The Chinese Association for Science and Technology (CAST) and other government organizations even issued guidelines for Chinese researchers last year that told them not to use third-party services in writing or submitting papers.

He and Xia told us that, to their knowledge, none of the papers they’ve worked on have been retracted, and editors will check original data and scan text for plagiarism whenever manuscripts raise concerns.

Medjaden says it hopes to root out these nefarious practices from their industry. In October 2015, Xia spearheaded the formation of the Alliance for Scientific Editing in China (ASEC), consisting of Medjaden and five other editing companies with operations in China. They adopted an editing code in line with standards from the international Committee on Publication Ethics.

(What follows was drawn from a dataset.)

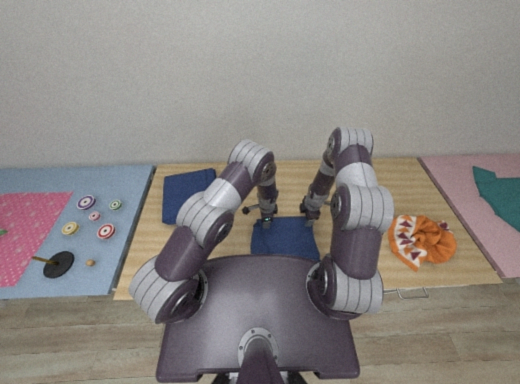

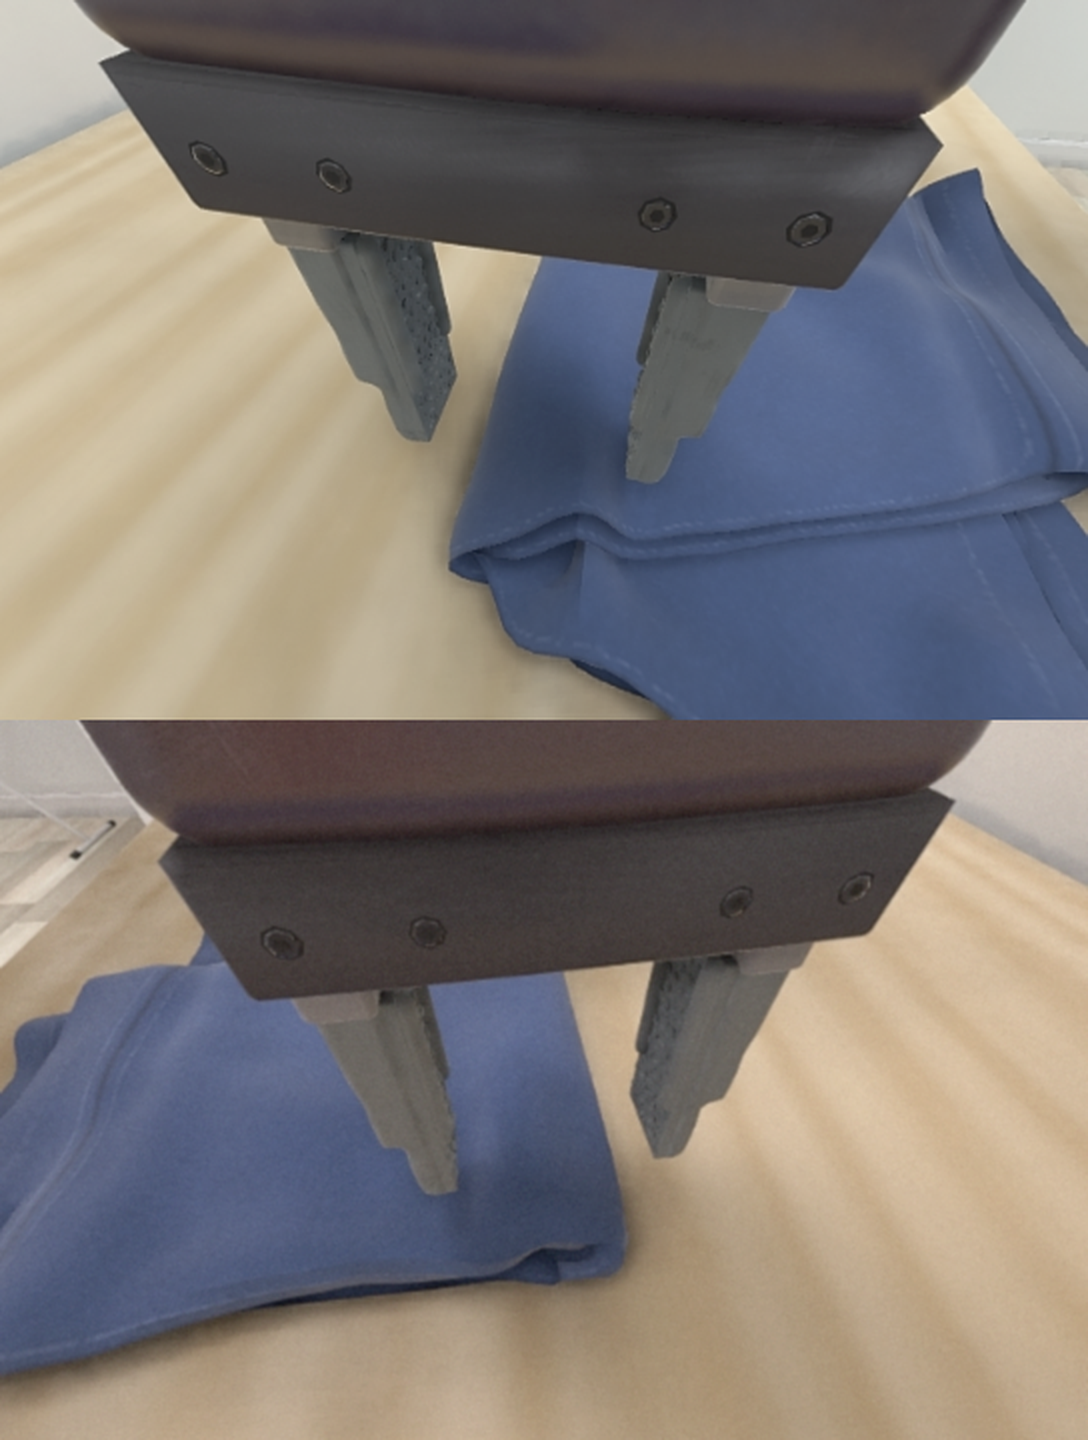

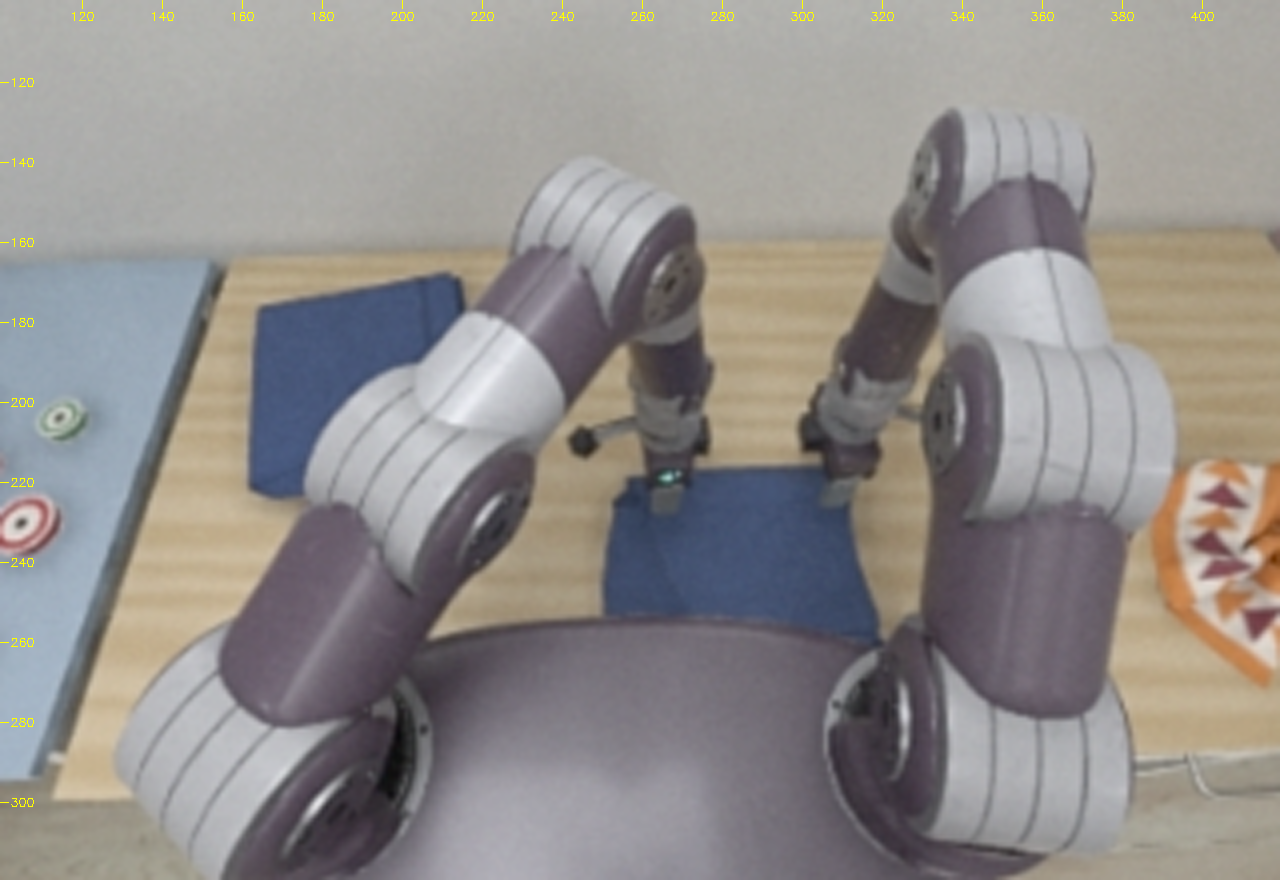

Although it’s questionable how much of a difference self-imposed discipline can make, Xia said ASEC also plans to push for structural reforms. In March, they met with COPE representatives in Beijing to strategize opening a dialog with Chinese authorities on academic assessment reform.

Xia told us:

The reason causing the misconduct is the scientific assessment system. So we are trying to [change] that and hopefully with all this work, we can really help the scientists to do real research and publish quality papers.